PLP members met many new students, workers, and health professionals. Ten signed up to help on the Metro campaign against racist background checks and to join the upcoming conference on mass incarceration, mental health, and homelessness.  
Earlier, on February 28, a PLP leader and a friend of the Party addressed 100 students at the American Medical Student Association (AMSA) convention session on mass incarceration and the history of racist oppression. The students responded with enthusiasm to the presentation and vigorously discussed strategies to organize against racism. Students in Maryland had organized a social justice discussion group while others organized medical student “die-ins” to oppose racist murders by cops.  Local students as well as those from other states gave their contact information for anti-racist campaigns in health care.
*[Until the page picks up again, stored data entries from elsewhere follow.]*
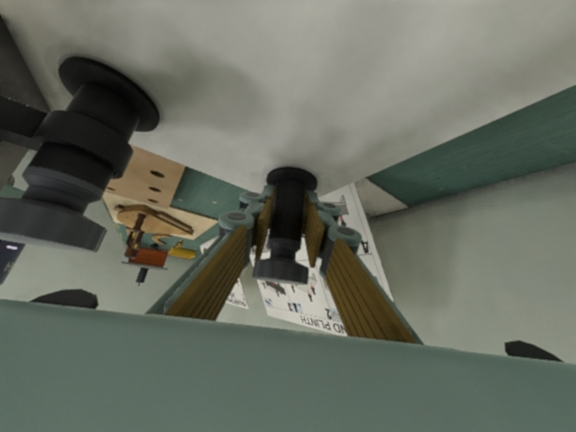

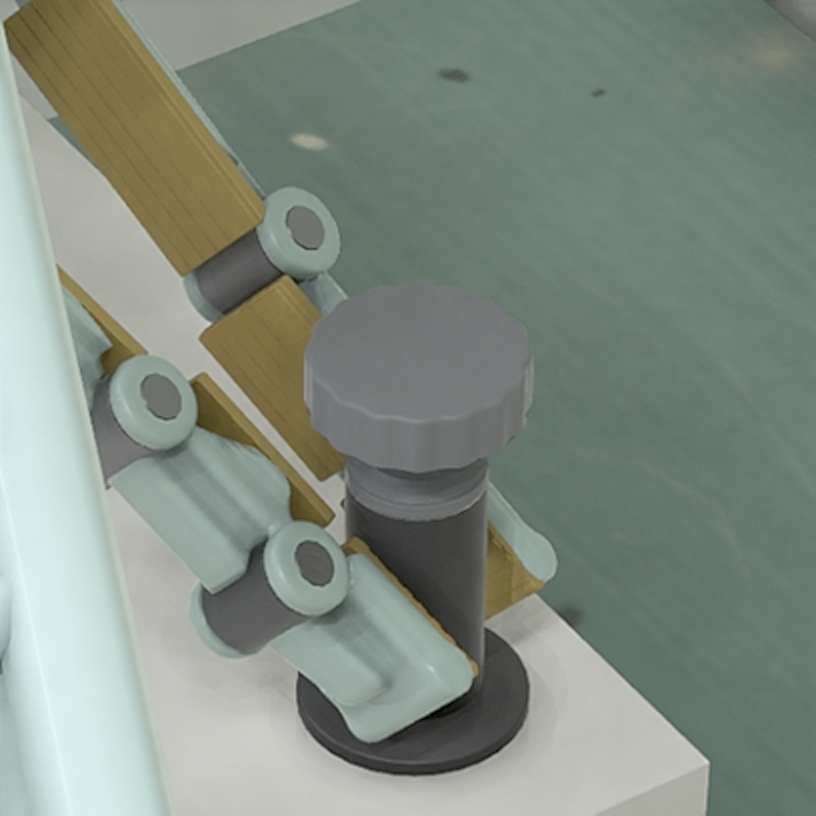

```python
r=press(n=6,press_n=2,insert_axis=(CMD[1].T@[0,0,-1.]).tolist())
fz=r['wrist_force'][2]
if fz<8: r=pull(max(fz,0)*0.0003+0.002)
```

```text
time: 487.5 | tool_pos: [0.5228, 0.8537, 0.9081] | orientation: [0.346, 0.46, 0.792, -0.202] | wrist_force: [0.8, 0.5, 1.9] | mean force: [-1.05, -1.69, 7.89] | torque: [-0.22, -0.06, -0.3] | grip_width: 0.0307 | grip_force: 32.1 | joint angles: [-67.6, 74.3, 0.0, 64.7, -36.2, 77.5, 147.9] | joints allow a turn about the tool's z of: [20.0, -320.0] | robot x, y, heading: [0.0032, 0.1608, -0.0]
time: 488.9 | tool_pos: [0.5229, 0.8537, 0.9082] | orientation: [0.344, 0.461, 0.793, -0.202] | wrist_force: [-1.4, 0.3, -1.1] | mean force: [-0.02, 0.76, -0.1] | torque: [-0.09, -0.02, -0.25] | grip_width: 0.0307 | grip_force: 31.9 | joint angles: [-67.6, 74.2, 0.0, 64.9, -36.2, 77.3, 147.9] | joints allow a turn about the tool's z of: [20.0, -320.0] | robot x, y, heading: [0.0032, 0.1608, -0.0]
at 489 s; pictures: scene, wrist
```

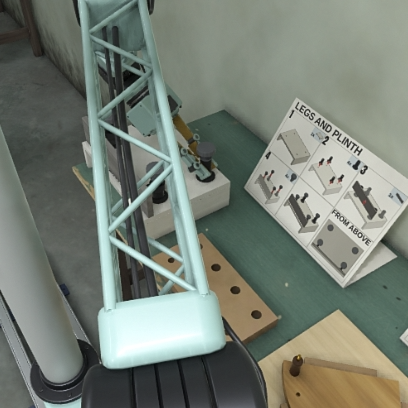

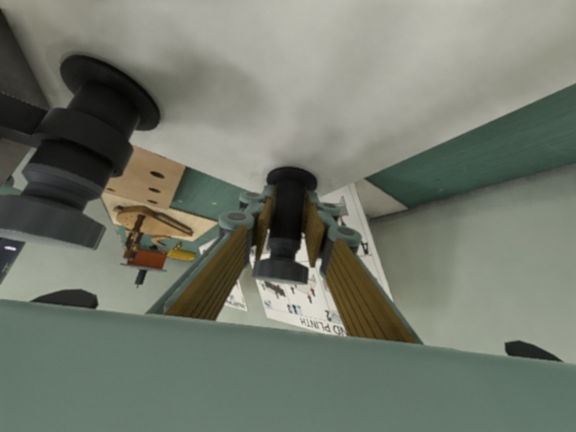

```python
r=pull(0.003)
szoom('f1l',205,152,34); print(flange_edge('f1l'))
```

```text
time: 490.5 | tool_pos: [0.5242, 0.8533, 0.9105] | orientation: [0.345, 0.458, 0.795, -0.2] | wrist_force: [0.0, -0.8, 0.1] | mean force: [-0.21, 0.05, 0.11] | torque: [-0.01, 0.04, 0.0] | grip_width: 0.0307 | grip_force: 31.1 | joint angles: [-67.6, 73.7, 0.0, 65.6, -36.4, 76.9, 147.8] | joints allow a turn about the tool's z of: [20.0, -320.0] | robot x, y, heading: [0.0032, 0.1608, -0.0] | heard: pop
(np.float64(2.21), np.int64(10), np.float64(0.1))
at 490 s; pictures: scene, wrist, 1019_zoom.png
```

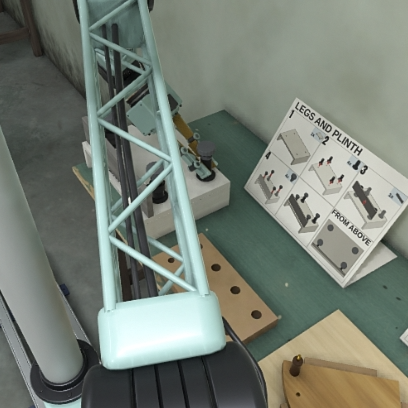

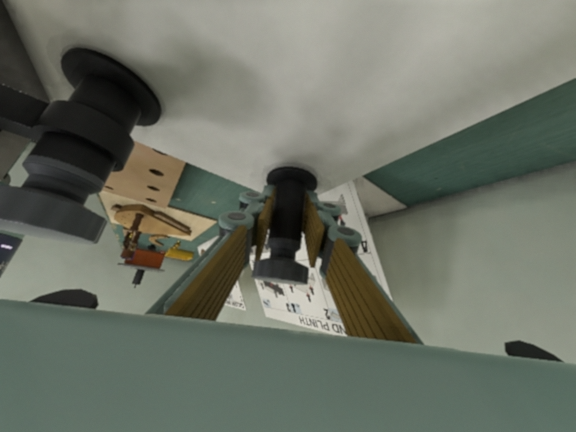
The Student National Medical Association (SNMA) chapter at George Washington University (GWU) organized a “die-in” and sponsored programs to train student activists.  
For the past two years the Disparities Committee of the Metropolitan Washington Public Health Association (MWPHA) has been campaigning against Metro’s background-check policies. The organization has been fighting to get former prisoners hired and not fired. PLP members have been important in this work. The issue has become well-known in DC and now the leaders of MWPHA and the GWU School of Public Health have joined in activities to broaden the struggle.
During the upcoming National Public Health Week in April, the Dean of the School of Public Health at GWU will speak on mass incarceration. In the coming fall, MWPHA’s annual conference will focus on Incarceration, mental health and homelessness.  The Public Health Student Association (PHSA) will also present a session on grass roots organizing. They have invited a PL’er to speak.  
Members of AMSA, SNMA, and PHSA are planning to work together on these issues. This will be an important step towards multi-racial unity and student health activism.
Despite these encouraging developments, a sharper discussion of capitalism and the need for communist revolution must develop with the many antiracist workers and students who have participated in our work. Capitalism cannot be reformed. Communism is the way to abolish the ills of this racist society. These truths must be raised more clearly in our forums, so that we can offer the vision of a communist society to the broad masses.
PLP is launching a study group with many of these new activists to address these points.  We want these new activists to join the Party, participate in May Day on May 2 in New York City, and to come to the national American Public Health Association Meetings this fall to build on these struggles with the Radical Public Health students in Chicago (see CHALLENGE, 3/11).
Fight Racism in Public Health and Medicine
The rebellions stemming from the Ferguson and Staten Island police murders have made an impact on the thinking of medical and public health organizations around the country. Take a look at these two items from the New England Journal of Medicine to get an idea of the opportunities from struggle that PL health workers can embrace:
“#BlackLivesMatter — A Challenge to the Medical and Public Health Communities”, http://www.nejm.org/doi/full/10.1056/NEJMp1500529
“Bias, Black Lives, and Academic Medicine”, http://www.nejm.org/doi/full/10.1056/NEJMp1500832


PLP comrades should entwine communist politics into this anti-racist movement.